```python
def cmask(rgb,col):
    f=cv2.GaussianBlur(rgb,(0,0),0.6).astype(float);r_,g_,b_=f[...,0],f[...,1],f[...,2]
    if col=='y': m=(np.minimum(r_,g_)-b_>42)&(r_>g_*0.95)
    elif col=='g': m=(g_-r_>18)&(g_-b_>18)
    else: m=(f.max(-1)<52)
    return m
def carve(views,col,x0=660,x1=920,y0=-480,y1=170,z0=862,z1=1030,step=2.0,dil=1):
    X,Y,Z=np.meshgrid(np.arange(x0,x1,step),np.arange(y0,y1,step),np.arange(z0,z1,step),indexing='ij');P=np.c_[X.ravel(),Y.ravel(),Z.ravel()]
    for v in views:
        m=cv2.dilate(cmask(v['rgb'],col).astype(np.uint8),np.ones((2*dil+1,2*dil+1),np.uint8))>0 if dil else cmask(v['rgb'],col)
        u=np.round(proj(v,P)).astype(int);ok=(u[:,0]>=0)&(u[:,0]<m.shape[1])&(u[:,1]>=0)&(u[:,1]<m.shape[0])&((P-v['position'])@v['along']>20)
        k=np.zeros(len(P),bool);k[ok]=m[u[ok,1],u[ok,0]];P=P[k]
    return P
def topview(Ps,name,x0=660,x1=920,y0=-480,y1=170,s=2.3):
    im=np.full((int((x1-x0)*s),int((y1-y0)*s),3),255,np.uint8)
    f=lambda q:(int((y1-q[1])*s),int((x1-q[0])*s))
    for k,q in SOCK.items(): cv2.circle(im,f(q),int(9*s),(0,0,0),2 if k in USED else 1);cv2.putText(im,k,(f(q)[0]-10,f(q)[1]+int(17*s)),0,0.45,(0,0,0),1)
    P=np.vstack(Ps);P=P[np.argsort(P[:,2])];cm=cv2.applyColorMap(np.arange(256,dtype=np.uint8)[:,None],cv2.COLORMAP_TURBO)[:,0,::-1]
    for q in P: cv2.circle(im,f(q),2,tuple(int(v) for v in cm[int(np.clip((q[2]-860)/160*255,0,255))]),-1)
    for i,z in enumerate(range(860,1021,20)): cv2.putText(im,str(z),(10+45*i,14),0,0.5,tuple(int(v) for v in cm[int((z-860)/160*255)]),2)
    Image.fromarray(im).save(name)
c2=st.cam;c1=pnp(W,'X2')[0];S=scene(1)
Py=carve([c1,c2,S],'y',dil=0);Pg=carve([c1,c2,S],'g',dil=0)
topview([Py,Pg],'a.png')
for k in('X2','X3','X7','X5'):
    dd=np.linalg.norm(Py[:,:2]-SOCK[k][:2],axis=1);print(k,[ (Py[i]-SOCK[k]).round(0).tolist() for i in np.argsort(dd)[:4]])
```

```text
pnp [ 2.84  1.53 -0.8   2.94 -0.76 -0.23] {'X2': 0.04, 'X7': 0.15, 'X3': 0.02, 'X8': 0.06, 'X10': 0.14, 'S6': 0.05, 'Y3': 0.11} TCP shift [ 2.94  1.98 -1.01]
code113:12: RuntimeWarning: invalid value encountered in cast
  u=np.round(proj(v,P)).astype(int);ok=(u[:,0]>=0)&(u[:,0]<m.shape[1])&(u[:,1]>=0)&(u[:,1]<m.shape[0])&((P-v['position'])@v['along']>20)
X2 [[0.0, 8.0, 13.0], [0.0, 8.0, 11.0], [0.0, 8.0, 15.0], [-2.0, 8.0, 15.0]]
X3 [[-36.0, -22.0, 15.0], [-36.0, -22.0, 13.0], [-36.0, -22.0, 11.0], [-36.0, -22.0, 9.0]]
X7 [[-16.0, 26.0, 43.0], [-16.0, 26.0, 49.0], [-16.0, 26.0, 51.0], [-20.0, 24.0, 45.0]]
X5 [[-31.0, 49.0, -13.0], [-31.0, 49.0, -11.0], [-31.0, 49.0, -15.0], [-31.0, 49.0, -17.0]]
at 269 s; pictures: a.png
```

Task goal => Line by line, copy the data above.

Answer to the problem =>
```python
def cmask(rgb,col):
    f=cv2.GaussianBlur(rgb,(0,0),0.6).astype(float);r_,g_,b_=f[...,0],f[...,1],f[...,2]
    if col=='y': m=(np.minimum(r_,g_)-b_>42)&(r_>g_*0.95)
    elif col=='g': m=(g_-r_>18)&(g_-b_>18)
    else: m=(f.max(-1)<52)
    return m
def carve(views,col,x0=660,x1=920,y0=-480,y1=170,z0=862,z1=1030,step=2.0,dil=1):
    X,Y,Z=np.meshgrid(np.arange(x0,x1,step),np.arange(y0,y1,step),np.arange(z0,z1,step),indexing='ij');P=np.c_[X.ravel(),Y.ravel(),Z.ravel()]
    for v in views:
        m=cv2.dilate(cmask(v['rgb'],col).astype(np.uint8),np.ones((2*dil+1,2*dil+1),np.uint8))>0 if dil else cmask(v['rgb'],col)
        u=np.round(proj(v,P)).astype(int);ok=(u[:,0]>=0)&(u[:,0]<m.shape[1])&(u[:,1]>=0)&(u[:,1]<m.shape[0])&((P-v['position'])@v['along']>20)
        k=np.zeros(len(P),bool);k[ok]=m[u[ok,1],u[ok,0]];P=P[k]
    return P
def topview(Ps,name,x0=660,x1=920,y0=-480,y1=170,s=2.3):
    im=np.full((int((x1-x0)*s),int((y1-y0)*s),3),255,np.uint8)
    f=lambda q:(int((y1-q[1])*s),int((x1-q[0])*s))
    for k,q in SOCK.items(): cv2.circle(im,f(q),int(9*s),(0,0,0),2 if k in USED else 1);cv2.putText(im,k,(f(q)[0]-10,f(q)[1]+int(17*s)),0,0.45,(0,0,0),1)
    P=np.vstack(Ps);P=P[np.argsort(P[:,2])];cm=cv2.applyColorMap(np.arange(256,dtype=np.uint8)[:,None],cv2.COLORMAP_TURBO)[:,0,::-1]
    for q in P: cv2.circle(im,f(q),2,tuple(int(v) for v in cm[int(np.clip((q[2]-860)/160*255,0,255))]),-1)
    for i,z in enumerate(range(860,1021,20)): cv2.putText(im,str(z),(10+45*i,14),0,0.5,tuple(int(v) for v in cm[int((z-860)/160*255)]),2)
    Image.fromarray(im).save(name)
c2=st.cam;c1=pnp(W,'X2')[0];S=scene(1)
Py=carve([c1,c2,S],'y',dil=0);Pg=carve([c1,c2,S],'g',dil=0)
topview([Py,Pg],'a.png')
for k in('X2','X3','X7','X5'):
    dd=np.linalg.norm(Py[:,:2]-SOCK[k][:2],axis=1);print(k,[ (Py[i]-SOCK[k]).round(0).tolist() for i in np.argsort(dd)[:4]])
```

```text
pnp [ 2.84  1.53 -0.8   2.94 -0.76 -0.23] {'X2': 0.04, 'X7': 0.15, 'X3': 0.02, 'X8': 0.06, 'X10': 0.14, 'S6': 0.05, 'Y3': 0.11} TCP shift [ 2.94  1.98 -1.01]
code113:12: RuntimeWarning: invalid value encountered in cast
  u=np.round(proj(v,P)).astype(int);ok=(u[:,0]>=0)&(u[:,0]<m.shape[1])&(u[:,1]>=0)&(u[:,1]<m.shape[0])&((P-v['position'])@v['along']>20)
X2 [[0.0, 8.0, 13.0], [0.0, 8.0, 11.0], [0.0, 8.0, 15.0], [-2.0, 8.0, 15.0]]
X3 [[-36.0, -22.0, 15.0], [-36.0, -22.0, 13.0], [-36.0, -22.0, 11.0], [-36.0, -22.0, 9.0]]
X7 [[-16.0, 26.0, 43.0], [-16.0, 26.0, 49.0], [-16.0, 26.0, 51.0], [-20.0, 24.0, 45.0]]
X5 [[-31.0, 49.0, -13.0], [-31.0, 49.0, -11.0], [-31.0, 49.0, -15.0], [-31.0, 49.0, -17.0]]
at 269 s; pictures: a.png
```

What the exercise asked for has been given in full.